The text begins with a standalone section that reviews classical optimal control theory, covering its principle topics of the maximum principle and dynamic programming and considering the important sub-problems of linear quadratic optimal control and time optimization. Moving on to examine the tent method in detail, the book then presents its core material, which is a more robust maximum principle for both deterministic and stochastic systems.
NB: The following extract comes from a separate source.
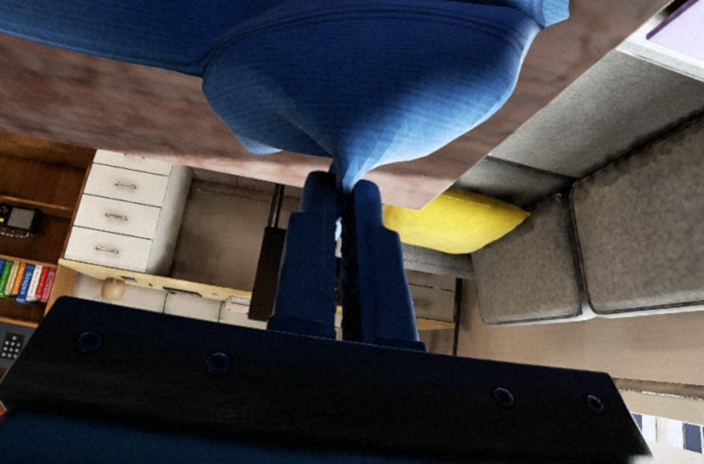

The results obtained have applications in production planning, reinsurance-dividend management, multi-model sliding mode control, and multi-model differential games.

Key features and topics include:

* An examination of Crandall & Lions’ ‘viscosity solutions’ for non-smooth situations in optimal control

* A version of the tent method in Banach spaces

* How to apply the tent method to a generalization of the Kuhn-Tucker Theorem as well as the Lagrange Principle for infinite-dimensional spaces

* A detailed consideration of the min-max linear quadratic (LQ) control problem

* The application of obtained results from dynamic programming derivations to multi-model sliding mode control and multi-model differential games

* Two examples, dealing with production planning and reinsurance-dividend management, that illustrate the use of the robust maximum principle in stochastic systems

Using powerful new tools in optimal control theory, The Robust Maximum Principle explores material that will be of great interest to post-graduate students, researchers, and practitioners in applied mathematics and engineering, particularly in the area of systems and control.